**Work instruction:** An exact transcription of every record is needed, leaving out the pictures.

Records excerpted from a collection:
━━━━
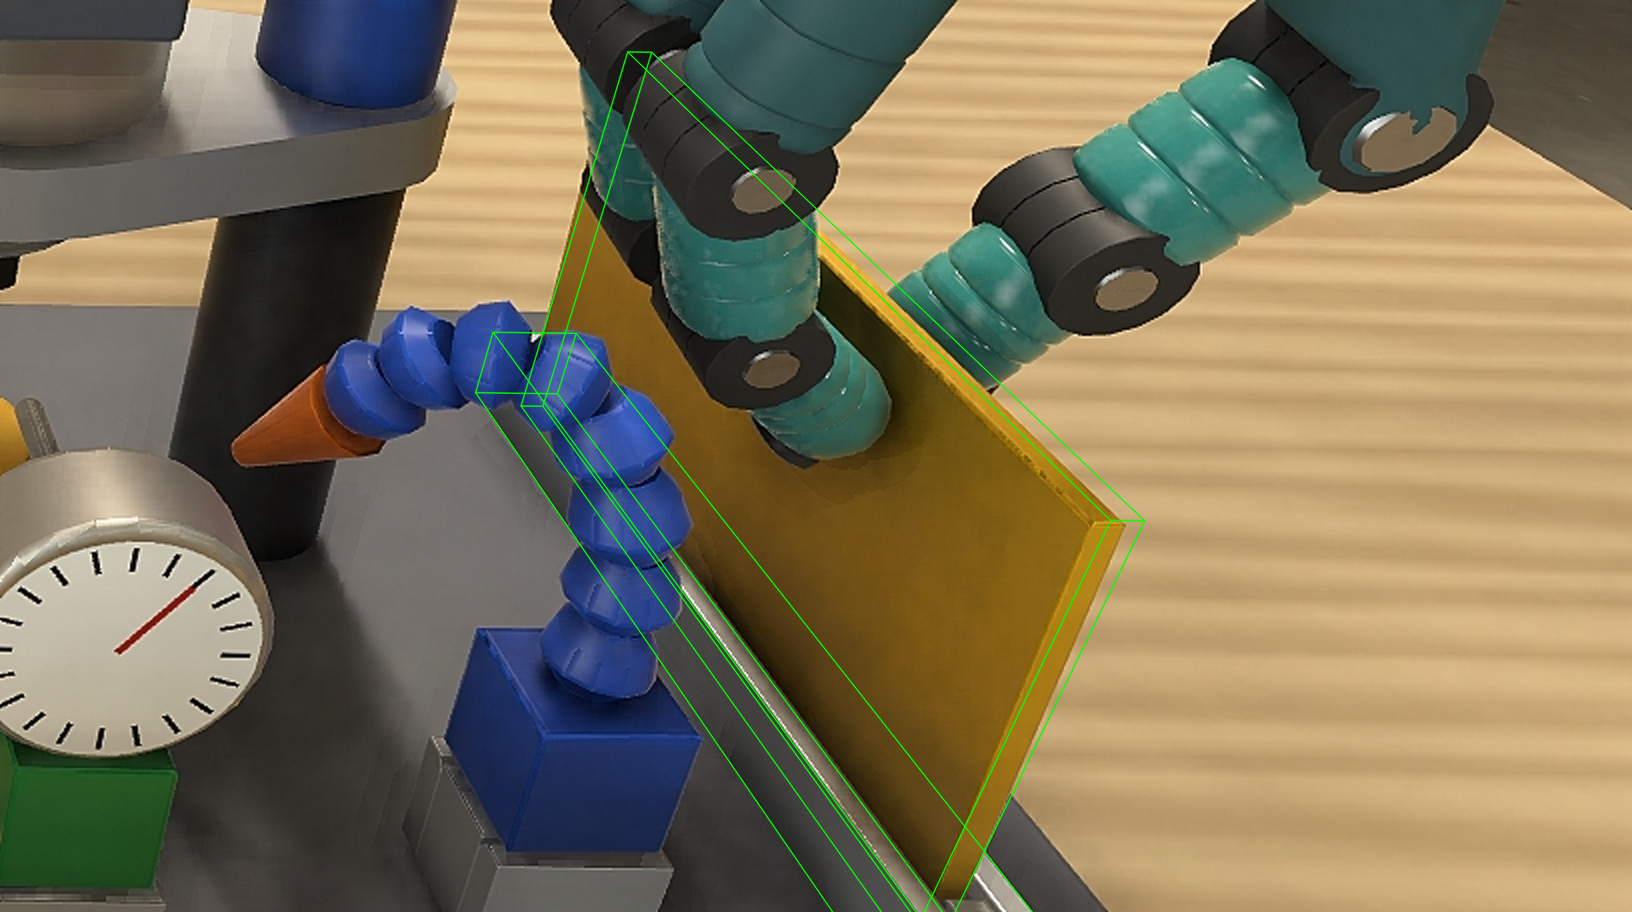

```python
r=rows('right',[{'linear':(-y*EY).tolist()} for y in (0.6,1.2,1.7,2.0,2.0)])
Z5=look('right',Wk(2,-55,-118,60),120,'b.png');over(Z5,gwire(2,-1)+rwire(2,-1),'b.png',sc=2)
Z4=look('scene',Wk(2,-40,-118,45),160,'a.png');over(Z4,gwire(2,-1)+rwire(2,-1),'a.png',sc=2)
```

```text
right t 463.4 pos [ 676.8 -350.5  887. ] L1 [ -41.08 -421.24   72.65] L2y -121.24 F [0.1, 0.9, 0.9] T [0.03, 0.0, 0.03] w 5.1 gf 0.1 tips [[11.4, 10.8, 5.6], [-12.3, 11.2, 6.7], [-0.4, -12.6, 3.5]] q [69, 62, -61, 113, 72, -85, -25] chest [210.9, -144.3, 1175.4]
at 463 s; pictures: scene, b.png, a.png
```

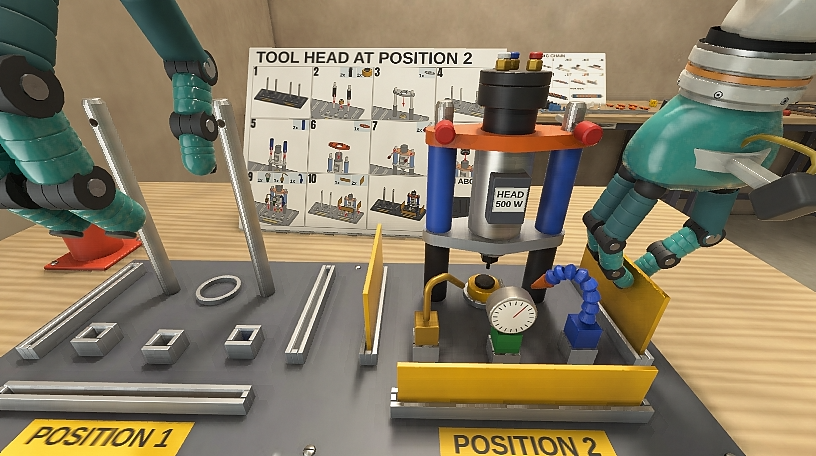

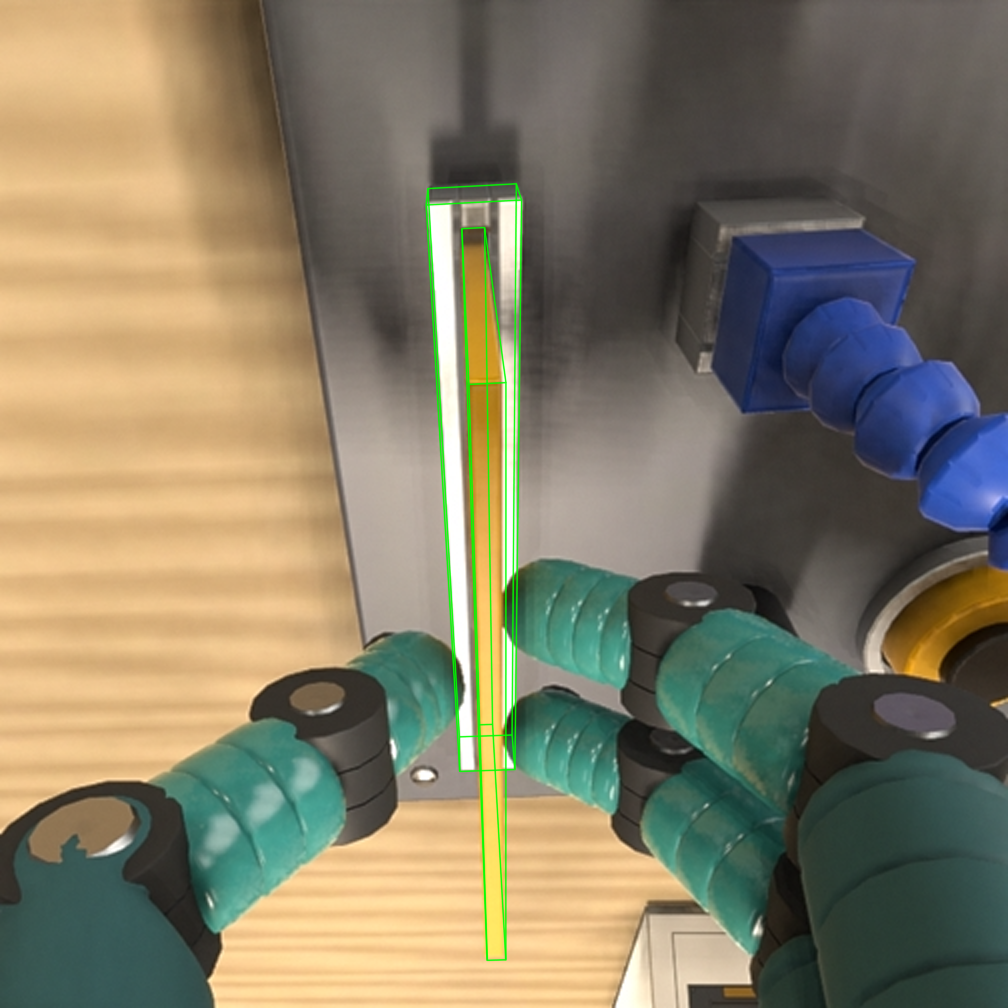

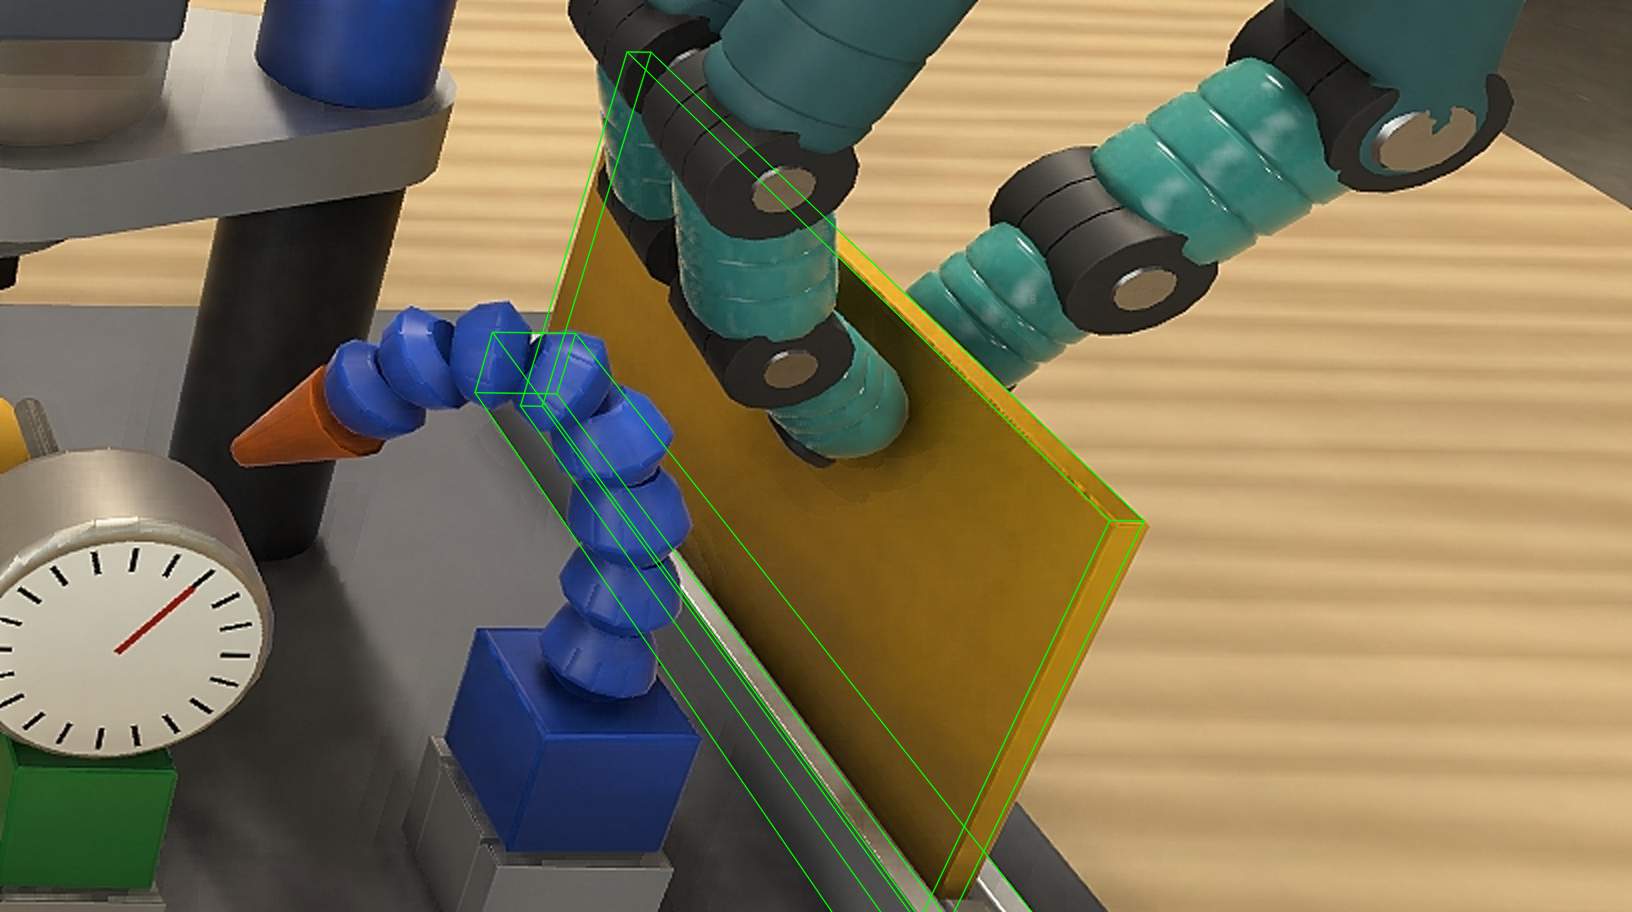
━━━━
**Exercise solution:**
```python
r=rows('right',[{'linear':(-y*EY).tolist()} for y in (0.6,1.2,1.7,2.0,2.0)])
Z5=look('right',Wk(2,-55,-118,60),120,'b.png');over(Z5,gwire(2,-1)+rwire(2,-1),'b.png',sc=2)
Z4=look('scene',Wk(2,-40,-118,45),160,'a.png');over(Z4,gwire(2,-1)+rwire(2,-1),'a.png',sc=2)
```

```text
right t 463.4 pos [ 676.8 -350.5  887. ] L1 [ -41.08 -421.24   72.65] L2y -121.24 F [0.1, 0.9, 0.9] T [0.03, 0.0, 0.03] w 5.1 gf 0.1 tips [[11.4, 10.8, 5.6], [-12.3, 11.2, 6.7], [-0.4, -12.6, 3.5]] q [69, 62, -61, 113, 72, -85, -25] chest [210.9, -144.3, 1175.4]
at 463 s; pictures: scene, b.png, a.png
```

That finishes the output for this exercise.